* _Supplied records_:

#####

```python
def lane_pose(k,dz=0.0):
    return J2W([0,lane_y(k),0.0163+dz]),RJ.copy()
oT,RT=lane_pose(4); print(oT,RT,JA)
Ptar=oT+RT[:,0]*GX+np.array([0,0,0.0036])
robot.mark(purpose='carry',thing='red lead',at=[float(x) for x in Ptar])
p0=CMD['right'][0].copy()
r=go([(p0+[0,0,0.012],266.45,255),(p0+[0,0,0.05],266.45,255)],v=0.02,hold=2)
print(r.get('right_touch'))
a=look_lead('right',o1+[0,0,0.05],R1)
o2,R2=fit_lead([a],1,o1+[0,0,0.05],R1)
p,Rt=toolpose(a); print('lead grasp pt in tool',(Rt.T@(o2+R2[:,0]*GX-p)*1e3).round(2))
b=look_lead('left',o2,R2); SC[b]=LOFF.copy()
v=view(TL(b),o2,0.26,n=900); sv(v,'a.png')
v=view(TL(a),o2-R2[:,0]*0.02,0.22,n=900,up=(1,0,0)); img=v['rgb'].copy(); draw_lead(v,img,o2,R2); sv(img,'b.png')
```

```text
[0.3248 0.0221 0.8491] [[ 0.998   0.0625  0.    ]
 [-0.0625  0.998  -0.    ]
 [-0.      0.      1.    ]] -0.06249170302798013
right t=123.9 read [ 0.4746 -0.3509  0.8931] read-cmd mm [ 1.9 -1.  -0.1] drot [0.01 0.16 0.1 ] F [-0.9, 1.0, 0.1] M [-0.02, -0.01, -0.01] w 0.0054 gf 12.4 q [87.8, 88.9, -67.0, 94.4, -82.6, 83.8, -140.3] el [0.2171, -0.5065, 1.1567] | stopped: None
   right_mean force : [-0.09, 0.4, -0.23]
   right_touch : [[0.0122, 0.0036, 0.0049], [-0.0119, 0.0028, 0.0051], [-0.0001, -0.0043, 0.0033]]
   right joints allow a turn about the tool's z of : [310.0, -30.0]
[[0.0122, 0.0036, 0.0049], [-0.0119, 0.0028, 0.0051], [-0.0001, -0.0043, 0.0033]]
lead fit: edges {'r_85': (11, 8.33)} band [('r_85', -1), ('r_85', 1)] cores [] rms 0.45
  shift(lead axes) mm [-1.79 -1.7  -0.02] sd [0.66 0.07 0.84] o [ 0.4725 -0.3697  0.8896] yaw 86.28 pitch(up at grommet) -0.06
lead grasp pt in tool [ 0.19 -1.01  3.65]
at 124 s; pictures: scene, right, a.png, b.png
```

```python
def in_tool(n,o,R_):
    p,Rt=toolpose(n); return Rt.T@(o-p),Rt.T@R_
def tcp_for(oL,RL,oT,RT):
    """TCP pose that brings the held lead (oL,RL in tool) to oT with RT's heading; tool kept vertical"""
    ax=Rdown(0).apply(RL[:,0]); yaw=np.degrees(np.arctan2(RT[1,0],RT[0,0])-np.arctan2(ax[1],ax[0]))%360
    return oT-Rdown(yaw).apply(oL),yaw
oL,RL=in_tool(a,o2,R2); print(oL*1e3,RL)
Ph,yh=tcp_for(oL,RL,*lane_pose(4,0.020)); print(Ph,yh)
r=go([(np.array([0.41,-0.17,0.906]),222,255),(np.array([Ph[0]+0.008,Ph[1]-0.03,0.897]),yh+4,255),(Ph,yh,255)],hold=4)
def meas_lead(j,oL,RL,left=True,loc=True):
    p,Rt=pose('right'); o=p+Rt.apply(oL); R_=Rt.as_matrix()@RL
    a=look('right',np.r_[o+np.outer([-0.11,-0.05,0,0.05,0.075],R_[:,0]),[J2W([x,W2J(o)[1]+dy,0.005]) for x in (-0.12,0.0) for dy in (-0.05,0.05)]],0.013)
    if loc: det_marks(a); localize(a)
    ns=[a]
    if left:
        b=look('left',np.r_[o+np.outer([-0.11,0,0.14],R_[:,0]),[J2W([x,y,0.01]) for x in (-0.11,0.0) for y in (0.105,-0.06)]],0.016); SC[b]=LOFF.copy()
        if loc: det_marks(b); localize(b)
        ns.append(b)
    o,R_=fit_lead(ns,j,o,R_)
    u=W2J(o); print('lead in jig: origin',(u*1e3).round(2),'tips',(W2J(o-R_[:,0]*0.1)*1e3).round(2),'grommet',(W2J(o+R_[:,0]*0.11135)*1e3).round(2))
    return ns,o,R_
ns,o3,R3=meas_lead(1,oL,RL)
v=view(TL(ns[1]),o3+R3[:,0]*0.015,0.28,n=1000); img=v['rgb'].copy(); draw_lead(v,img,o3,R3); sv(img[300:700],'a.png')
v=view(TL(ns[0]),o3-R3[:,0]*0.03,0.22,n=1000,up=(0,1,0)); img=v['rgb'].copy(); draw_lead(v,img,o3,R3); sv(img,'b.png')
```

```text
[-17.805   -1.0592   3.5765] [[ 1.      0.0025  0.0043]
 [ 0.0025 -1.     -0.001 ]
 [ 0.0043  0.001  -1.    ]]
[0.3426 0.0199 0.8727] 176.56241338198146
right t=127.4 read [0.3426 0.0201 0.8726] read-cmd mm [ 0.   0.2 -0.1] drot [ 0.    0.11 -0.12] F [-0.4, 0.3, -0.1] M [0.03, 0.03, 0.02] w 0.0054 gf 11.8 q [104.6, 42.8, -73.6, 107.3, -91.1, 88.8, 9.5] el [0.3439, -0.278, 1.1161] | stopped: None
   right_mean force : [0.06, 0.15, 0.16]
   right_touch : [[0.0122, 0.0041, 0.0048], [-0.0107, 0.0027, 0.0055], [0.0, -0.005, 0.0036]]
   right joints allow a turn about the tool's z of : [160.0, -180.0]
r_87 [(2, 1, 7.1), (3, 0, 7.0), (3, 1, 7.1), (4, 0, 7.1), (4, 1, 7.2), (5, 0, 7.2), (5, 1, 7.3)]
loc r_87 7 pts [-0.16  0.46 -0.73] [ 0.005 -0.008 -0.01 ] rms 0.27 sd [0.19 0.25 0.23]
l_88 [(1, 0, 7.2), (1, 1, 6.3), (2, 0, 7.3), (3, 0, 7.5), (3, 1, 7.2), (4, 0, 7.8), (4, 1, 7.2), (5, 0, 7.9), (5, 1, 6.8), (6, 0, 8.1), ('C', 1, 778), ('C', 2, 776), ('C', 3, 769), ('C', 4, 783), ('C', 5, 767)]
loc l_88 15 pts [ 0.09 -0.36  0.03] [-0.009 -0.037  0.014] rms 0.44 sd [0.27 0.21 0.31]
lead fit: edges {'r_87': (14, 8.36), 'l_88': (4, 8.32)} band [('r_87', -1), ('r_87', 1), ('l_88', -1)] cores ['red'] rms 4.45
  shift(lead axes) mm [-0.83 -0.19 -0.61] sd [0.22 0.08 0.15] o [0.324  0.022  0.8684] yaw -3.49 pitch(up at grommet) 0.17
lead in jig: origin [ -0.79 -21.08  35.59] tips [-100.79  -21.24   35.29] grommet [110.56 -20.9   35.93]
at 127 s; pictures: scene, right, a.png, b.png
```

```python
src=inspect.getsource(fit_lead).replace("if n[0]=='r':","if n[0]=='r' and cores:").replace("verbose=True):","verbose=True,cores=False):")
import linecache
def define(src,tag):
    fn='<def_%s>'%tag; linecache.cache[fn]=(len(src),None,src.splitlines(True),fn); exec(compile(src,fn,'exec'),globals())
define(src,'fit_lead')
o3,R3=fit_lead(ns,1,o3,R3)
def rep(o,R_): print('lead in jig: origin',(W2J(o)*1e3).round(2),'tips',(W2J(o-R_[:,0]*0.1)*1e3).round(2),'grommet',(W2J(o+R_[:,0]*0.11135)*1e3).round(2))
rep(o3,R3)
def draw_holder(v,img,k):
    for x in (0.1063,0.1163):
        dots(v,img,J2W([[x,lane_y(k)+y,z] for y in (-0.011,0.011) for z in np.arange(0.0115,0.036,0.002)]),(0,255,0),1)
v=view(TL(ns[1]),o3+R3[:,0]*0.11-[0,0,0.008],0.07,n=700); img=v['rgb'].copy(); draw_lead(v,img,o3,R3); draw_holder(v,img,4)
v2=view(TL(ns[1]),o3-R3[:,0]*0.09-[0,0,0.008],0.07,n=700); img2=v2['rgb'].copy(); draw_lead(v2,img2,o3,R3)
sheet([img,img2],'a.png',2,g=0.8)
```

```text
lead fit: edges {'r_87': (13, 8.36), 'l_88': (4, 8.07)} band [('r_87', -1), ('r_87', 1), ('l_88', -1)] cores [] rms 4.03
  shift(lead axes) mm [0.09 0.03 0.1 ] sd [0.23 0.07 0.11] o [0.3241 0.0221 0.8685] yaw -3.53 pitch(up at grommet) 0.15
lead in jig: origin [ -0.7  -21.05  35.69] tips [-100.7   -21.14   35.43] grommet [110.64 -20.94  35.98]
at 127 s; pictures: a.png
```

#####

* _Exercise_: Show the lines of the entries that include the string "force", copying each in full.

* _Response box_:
   right_mean force : [-0.09, 0.4, -0.23]
   right_mean force : [0.06, 0.15, 0.16]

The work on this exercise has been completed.